AJ McNamara is my pen name. I was born Aimee Jeanette McNamara in New Brunswick NJ on No.1 1975 to James and Rosanna McNamara. James was a PHD candidate at Rutgers University at the time. and their three children were all raised in a very academic atmosphere.

I was diagnosed in 1979 with Type 1 Diabetes and the following year my family relocated to a small Presbyterian Mission college town in Northern Arizona on the Navajo Reservation where my father taught biology. I was quickly adopted into the native culture there. Like most indigenous cultures, the Navajo place heavy emphasis on intellectual development and proper education.

Another value that was trained into my way of thinking is the enormous role of charity in keeping people alive during difficult times in uncertain circumstances. At age eight, I began assisting with charity projects to assist on a local level when people needed assistance things like vehicle repairs, medical/funeral expenses and so forth. Most of what I did involved running off flyers on the aging mimeograph machine and stapling them up around town for small events like a movie night in the crumbling mouse-infested cafeteria, bake sales, car washes and so forth. Some of my experiences could serve as field research for cultural anthropology studies. Many of these experiences have ended up in my writing.

I worked with local groups that organized small pow-wows in the old gymnasium for charity purposes as well. During High School I volunteered with a thrift store in Santa Fe NM. In college I organized charity events with the local branch of the Society for Creative Anachronism, where I also studied and taught late medieval rapier technique for over a decade.

The tiny town I was raised in was so terribly remote that The Peace Corps sent new trainees to us in order to acclimate themselves to rough physical conditions in utterly foreign cultures.

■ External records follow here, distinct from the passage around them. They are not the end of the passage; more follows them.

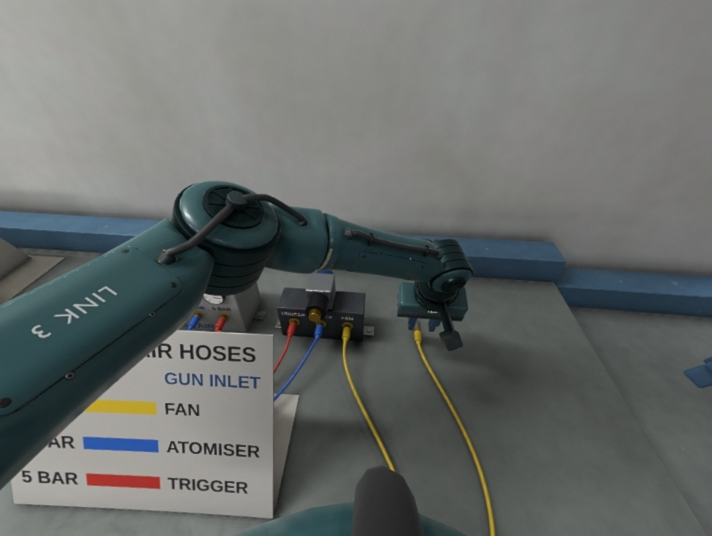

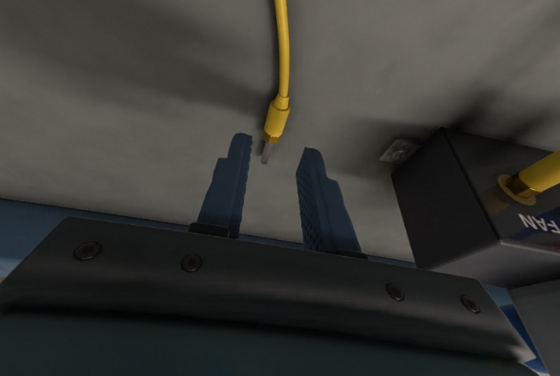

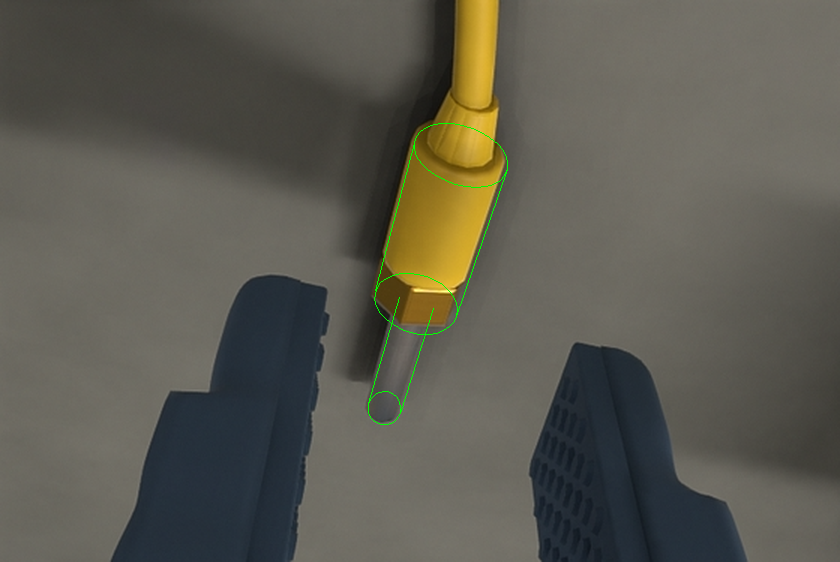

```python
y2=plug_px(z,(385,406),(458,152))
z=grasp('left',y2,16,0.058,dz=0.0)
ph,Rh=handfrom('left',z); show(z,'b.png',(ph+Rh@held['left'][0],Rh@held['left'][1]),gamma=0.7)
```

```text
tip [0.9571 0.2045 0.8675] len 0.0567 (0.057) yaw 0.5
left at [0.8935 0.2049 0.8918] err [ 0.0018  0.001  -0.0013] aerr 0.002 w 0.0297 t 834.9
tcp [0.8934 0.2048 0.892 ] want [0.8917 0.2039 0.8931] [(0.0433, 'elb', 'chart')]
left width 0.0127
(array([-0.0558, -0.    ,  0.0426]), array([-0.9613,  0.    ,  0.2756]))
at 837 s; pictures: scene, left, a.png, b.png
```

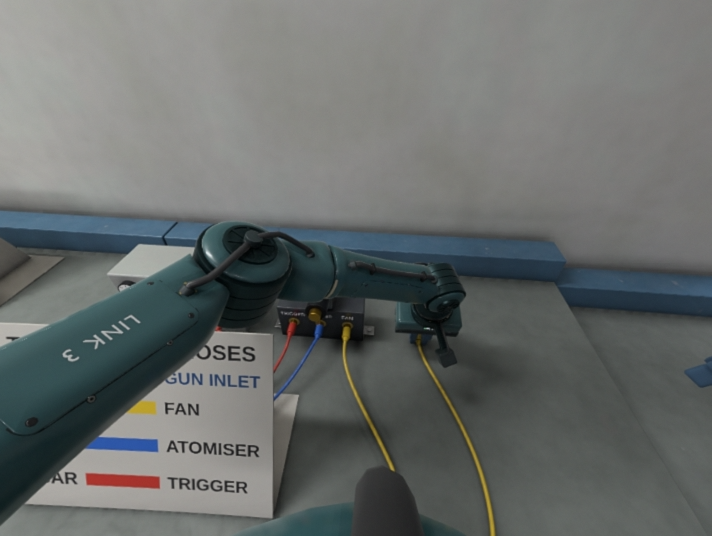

More than a few ran screaming back to civilization. The National Guard dropped supplies into us during the heavy snowfalls in winter and every morning I awoke to find someone I knew from the desert using the garden hose to fill a water buffalo in the driveway. Stinginess was never even considered as an option

The enormous disparity in the world view I was raised with and the culture I was born into has proven to be difficult to reconcile, but charity is one of the few placers where these world perspectives actually agree.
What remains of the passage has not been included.